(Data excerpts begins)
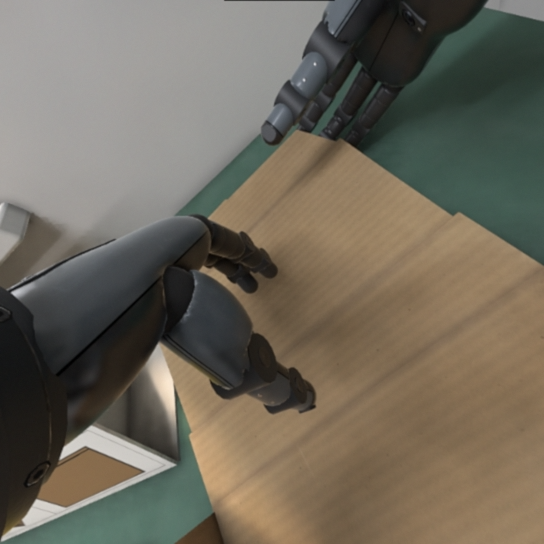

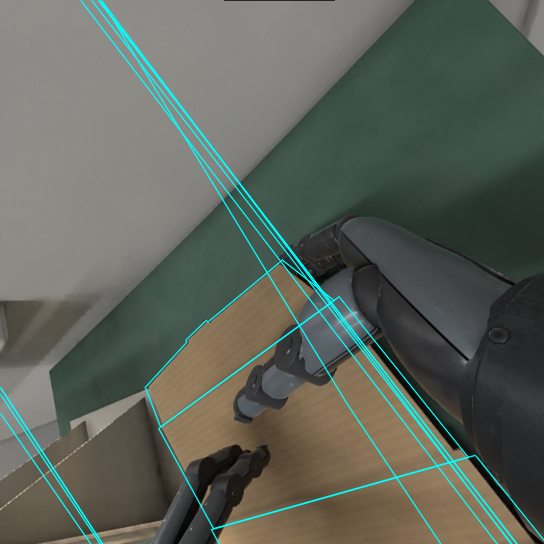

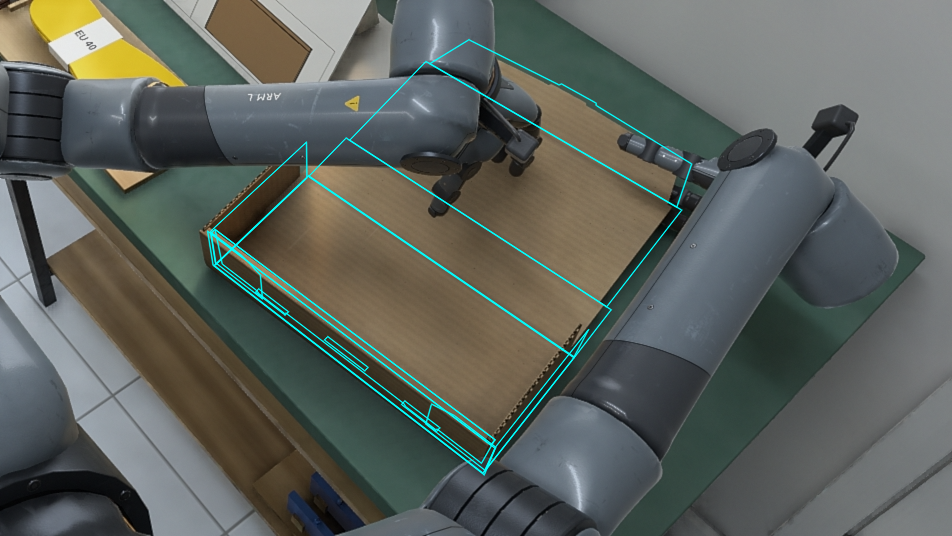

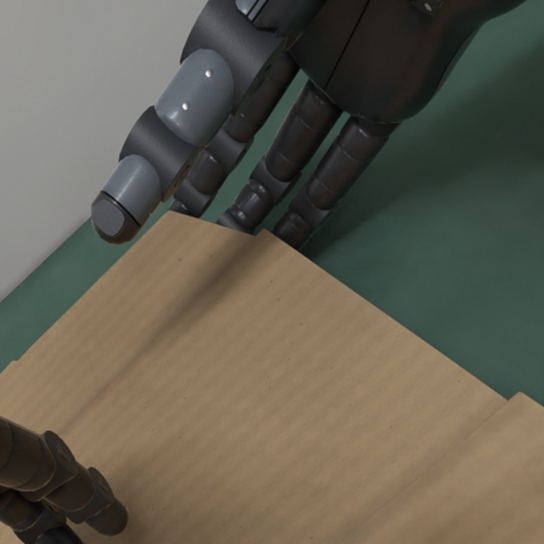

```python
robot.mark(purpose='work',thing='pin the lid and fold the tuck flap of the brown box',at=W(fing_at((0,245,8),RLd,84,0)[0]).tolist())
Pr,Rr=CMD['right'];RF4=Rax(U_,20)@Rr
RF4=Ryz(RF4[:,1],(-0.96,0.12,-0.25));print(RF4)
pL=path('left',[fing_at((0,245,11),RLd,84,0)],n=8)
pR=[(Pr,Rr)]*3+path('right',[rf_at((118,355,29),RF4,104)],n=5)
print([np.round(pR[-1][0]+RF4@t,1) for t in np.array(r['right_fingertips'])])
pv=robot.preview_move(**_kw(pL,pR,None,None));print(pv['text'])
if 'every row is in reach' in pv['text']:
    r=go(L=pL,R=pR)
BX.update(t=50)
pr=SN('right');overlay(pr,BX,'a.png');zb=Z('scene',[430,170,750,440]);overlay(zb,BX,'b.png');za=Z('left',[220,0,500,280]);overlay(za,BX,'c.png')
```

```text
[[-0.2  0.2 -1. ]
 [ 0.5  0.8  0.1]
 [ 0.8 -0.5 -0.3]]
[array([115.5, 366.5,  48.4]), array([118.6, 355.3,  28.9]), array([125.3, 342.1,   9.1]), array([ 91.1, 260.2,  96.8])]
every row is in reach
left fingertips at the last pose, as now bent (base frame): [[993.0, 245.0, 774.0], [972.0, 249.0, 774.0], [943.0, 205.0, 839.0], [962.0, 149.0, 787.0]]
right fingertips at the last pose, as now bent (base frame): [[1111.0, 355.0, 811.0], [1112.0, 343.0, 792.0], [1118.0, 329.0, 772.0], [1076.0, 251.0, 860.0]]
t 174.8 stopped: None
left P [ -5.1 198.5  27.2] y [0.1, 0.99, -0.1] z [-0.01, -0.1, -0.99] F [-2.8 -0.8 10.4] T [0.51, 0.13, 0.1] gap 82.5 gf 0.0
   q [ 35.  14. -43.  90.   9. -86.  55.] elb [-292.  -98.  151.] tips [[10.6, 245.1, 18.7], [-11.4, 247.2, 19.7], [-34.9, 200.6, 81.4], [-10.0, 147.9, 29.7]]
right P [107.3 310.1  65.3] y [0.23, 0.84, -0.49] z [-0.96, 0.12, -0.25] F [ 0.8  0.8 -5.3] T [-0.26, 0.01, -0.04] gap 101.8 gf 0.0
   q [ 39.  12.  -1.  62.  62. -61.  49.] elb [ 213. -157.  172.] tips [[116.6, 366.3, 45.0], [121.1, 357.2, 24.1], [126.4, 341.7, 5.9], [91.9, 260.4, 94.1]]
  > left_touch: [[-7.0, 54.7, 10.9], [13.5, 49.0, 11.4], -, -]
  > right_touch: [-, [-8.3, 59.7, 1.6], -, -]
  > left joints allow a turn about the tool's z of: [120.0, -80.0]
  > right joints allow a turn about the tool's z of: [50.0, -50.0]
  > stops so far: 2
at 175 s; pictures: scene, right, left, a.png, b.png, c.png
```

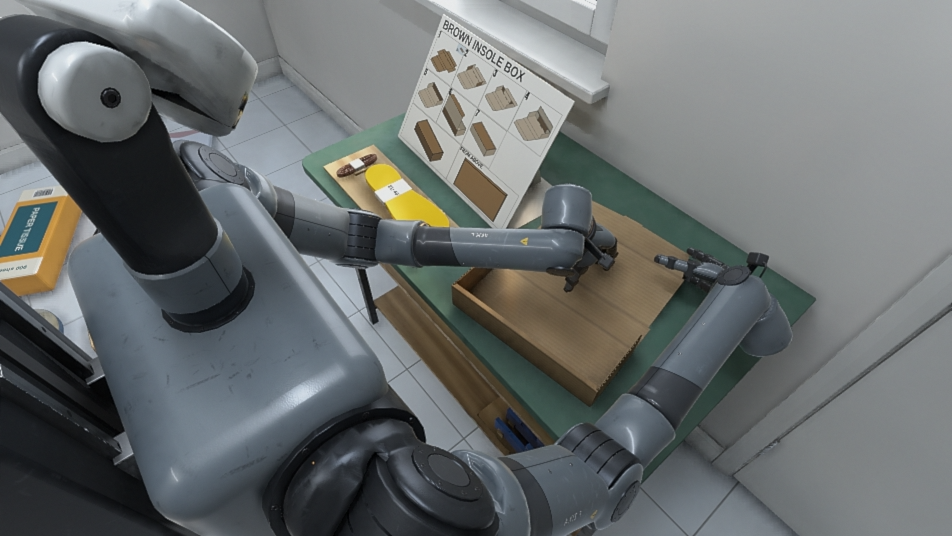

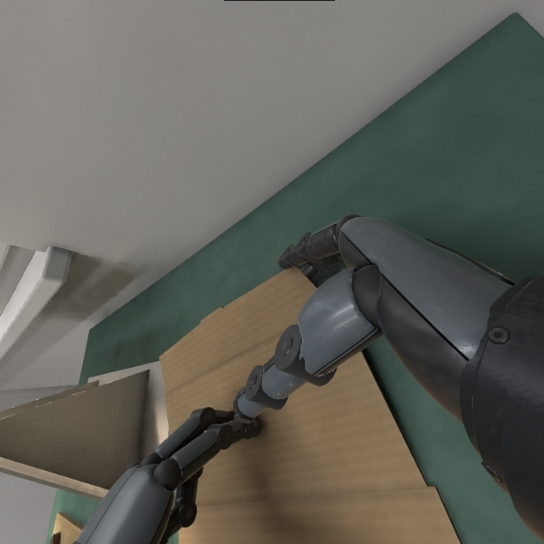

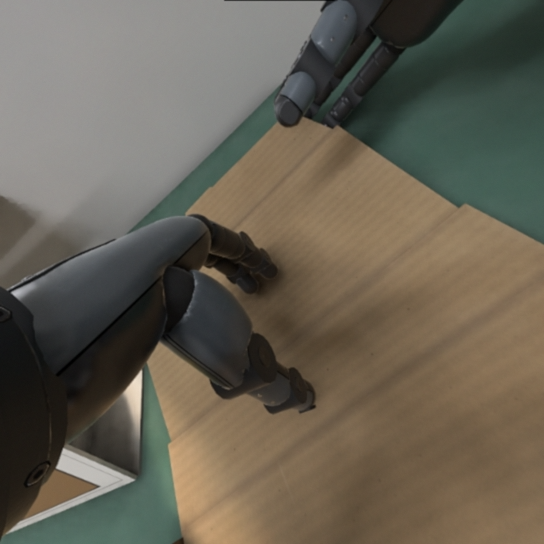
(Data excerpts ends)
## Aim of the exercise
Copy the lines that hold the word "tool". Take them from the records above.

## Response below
  > left joints allow a turn about the tool's z of: [120.0, -80.0]
  > right joints allow a turn about the tool's z of: [50.0, -50.0]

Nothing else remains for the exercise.